Furthermore, recombinant proteins not only provide alternative (or the only) treatments for particular diseases, but can also be used in combination with small-molecule drugs to provide additive or synergistic benefit. Treatment of EGFR-positive colon cancer is illustrative of this point: combination therapy with the small-molecule drug irinotecan, which prevents DNA repair by inhibiting DNA topoisomerase, and the recombinant monoclonal antibody cetuximab, which binds to and inhibits the extracellular domain of the EGFR, results in increased survival in patients with colorectal cancer. The therapeutic synergy between irinotecan and cetuximab may be due to the fact that both drugs inhibit the same EGFR signalling pathway, with one drug (cetuximab) inhibiting the initiation of the pathway and the other drug (irinotecan) inhibiting a target downstream in the pathway82,138,139,140.

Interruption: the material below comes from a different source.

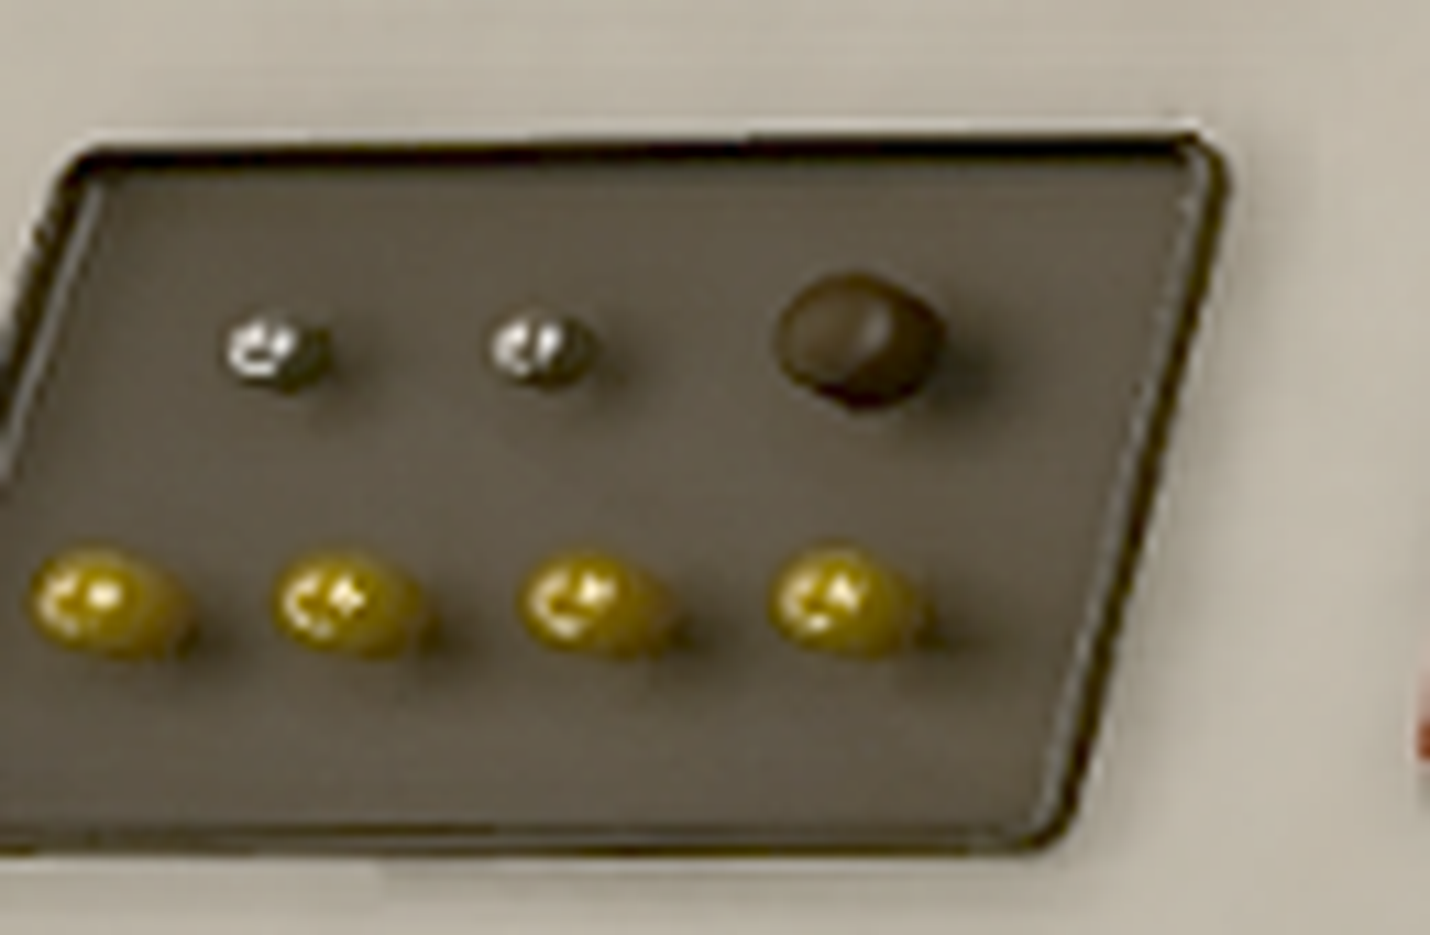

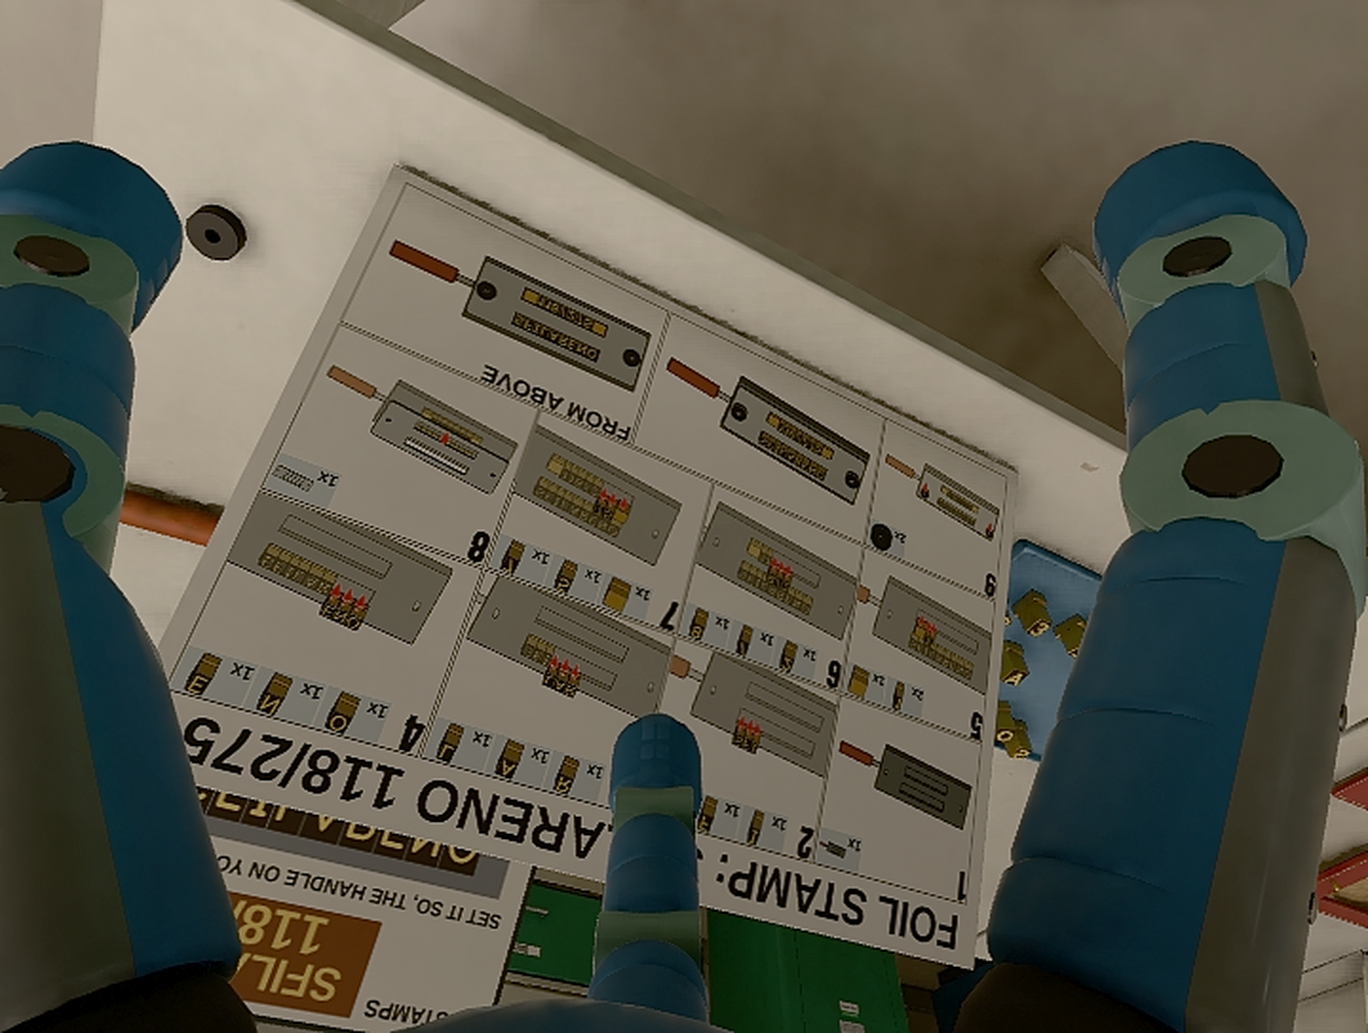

The early success of recombinant insulin production in the 1970s created an atmosphere of enthusiasm and hope, which was unfortunately followed by an era of disappointment when the vaccine attempts, non-humanized monoclonal antibodies and cancer trials in the 1980s were largely unsuccessful. Despite these setbacks, significant progress has been made recently. As well as the major successes with protein therapeutics described in this article, new production methods are changing the scale, cost and even route of administration of recombinant protein therapeutics. With the large number of protein therapeutics both in current clinical use and in clinical trials for a range of disorders, one can confidently predict that protein therapeutics will have an expanding role in medicine for years to come.